The current situation calls for an honest reassessment of the effectiveness of the SP model. The question that MOD needs to ask is whether it would be more effective to go back to the good old ‘Buy and Build (Indian)’ section for such projects. It will be easier and faster for foreign OEMs to select and ask them to select the Indian company of their choice to build the platform in India so that mutually acceptable change takes place.

The contract for the C-295 transport aircraft to replace the Indian Air Force’s Avro transport fleet was awarded to Airbus in this manner. Under the agreement, Airbus will deliver 16 aircraft in fly-away condition and build 40 more in India in collaboration with Tata Advanced Systems Limited, which Airbus itself chose.

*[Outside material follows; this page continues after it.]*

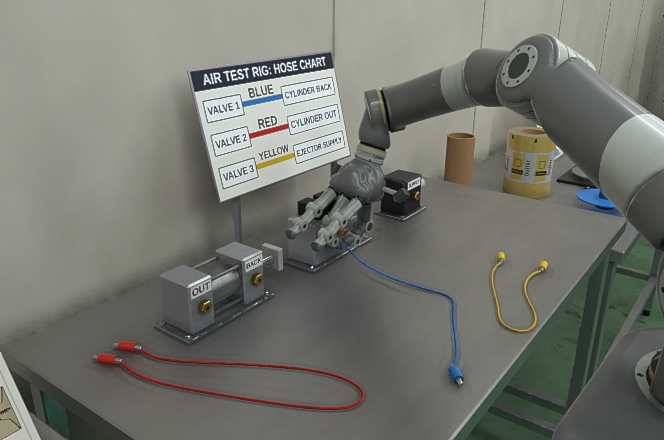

True, the deal took almost a decade to deliver, but only partly because it was the first time a foreign OEM had been allowed to select an Indian partner of its own, and a public sector entity – state-owned Hindustan Aeronautics Limited, in this case – Excluded from the competition. There were other reasons, but now that the precedent is being found, following this path will not take so long in other cases.

Although in the immediate case, the shortlist of MDL and L&T did not lead to strong protests from other shipyards, the process is complex and controversial. If nothing else, following the procedure adopted to terminate the C295 agreement will also avoid the hassle of shortlisting potential Indian partners of MoD.

(The author is a former Financial Adviser (Acquisition), Ministry of Defense. Published opinions do not reflect the official position or policy of Personal and Financial Express Online. Reproduction of this content without permission is prohibited).